In this book, the authors, as policy analysts, examine the overall context and dynamics of modern medicine, focusing on the changing conditions of medical practice through the lens of corporatization of medicine, physician unionization, physician strikes, and current health policy directions.
Conditions affecting the American medical profession have been dramatically altered by the continuing crises of cost increases, quality concerns, and lack of access facing our population, along with the ongoing corporatization toward bottom-line dictates. Pressures on practitioners have been intensifying with much greater scrutiny over their clinical decision-making.
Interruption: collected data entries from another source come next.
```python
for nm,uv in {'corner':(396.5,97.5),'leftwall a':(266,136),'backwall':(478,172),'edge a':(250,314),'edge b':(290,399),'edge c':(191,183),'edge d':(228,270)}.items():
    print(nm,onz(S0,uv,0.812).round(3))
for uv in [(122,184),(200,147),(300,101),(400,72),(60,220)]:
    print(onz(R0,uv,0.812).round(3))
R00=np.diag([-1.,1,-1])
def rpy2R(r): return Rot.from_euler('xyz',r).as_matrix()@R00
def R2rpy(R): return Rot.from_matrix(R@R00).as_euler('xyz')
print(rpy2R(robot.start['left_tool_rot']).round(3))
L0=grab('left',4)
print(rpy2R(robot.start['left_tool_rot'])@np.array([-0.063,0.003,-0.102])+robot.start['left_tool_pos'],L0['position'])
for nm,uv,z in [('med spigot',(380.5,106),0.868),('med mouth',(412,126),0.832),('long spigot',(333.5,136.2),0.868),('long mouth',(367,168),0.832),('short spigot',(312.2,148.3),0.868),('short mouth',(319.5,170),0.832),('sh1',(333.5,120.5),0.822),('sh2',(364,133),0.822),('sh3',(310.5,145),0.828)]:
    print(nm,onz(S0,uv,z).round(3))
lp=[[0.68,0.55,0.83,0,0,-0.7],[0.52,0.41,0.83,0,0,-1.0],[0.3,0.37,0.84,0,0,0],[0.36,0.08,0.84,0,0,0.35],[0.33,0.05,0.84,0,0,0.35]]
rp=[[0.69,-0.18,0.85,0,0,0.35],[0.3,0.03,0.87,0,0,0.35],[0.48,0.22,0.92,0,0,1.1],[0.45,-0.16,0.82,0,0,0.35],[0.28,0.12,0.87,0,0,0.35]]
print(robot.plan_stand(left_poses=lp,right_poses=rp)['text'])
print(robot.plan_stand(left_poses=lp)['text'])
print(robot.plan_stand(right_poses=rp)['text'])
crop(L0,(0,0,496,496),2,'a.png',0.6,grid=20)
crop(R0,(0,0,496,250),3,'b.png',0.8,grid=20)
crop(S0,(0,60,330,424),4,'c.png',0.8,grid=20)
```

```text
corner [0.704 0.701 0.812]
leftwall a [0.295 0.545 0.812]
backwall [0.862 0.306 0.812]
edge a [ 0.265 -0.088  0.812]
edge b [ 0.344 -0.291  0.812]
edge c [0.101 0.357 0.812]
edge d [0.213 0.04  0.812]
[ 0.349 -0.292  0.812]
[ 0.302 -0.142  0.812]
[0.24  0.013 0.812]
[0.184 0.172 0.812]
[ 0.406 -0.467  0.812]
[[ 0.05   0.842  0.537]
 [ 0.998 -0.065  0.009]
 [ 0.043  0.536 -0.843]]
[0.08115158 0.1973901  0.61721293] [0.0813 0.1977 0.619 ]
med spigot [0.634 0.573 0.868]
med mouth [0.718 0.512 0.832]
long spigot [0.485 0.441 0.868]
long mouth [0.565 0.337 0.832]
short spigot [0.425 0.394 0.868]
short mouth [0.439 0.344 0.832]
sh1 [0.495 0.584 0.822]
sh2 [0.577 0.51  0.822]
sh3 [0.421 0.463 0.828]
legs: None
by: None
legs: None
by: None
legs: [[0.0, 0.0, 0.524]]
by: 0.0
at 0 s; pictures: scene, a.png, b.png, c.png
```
Topics explored among the chapters include:
- History of the Corporatization of American Medicine: The Market Paradigm Reigns
- Pharmaceuticals, Hospitals, Nursing Homes, Drug Store Chains, and Pharmacy Benefit Manager/Insurer Integration
- Medical Practice: From CottageIndustry to Corporate Practice
- Medical Malpractice Crisis: Oversight of the Practice of Medicine
- Big Data: Information Technology as Control over the Profession of Medicine
- Physician Employment Status: Collective Bargaining and Strikes
The Corporatization of American Health Care offers different perspectives with the hopes that physicians will unite in a new awareness and common cause to curtail excessive profit-making, renew professional altruism, restore the charitable impulse to health provider institutions, and unite with other professionals to truly raise levels of population health and the quality of health care. It is also a necessary resource for health policy analysts, healthcare administrators, health law attorneys, and other associated health professions.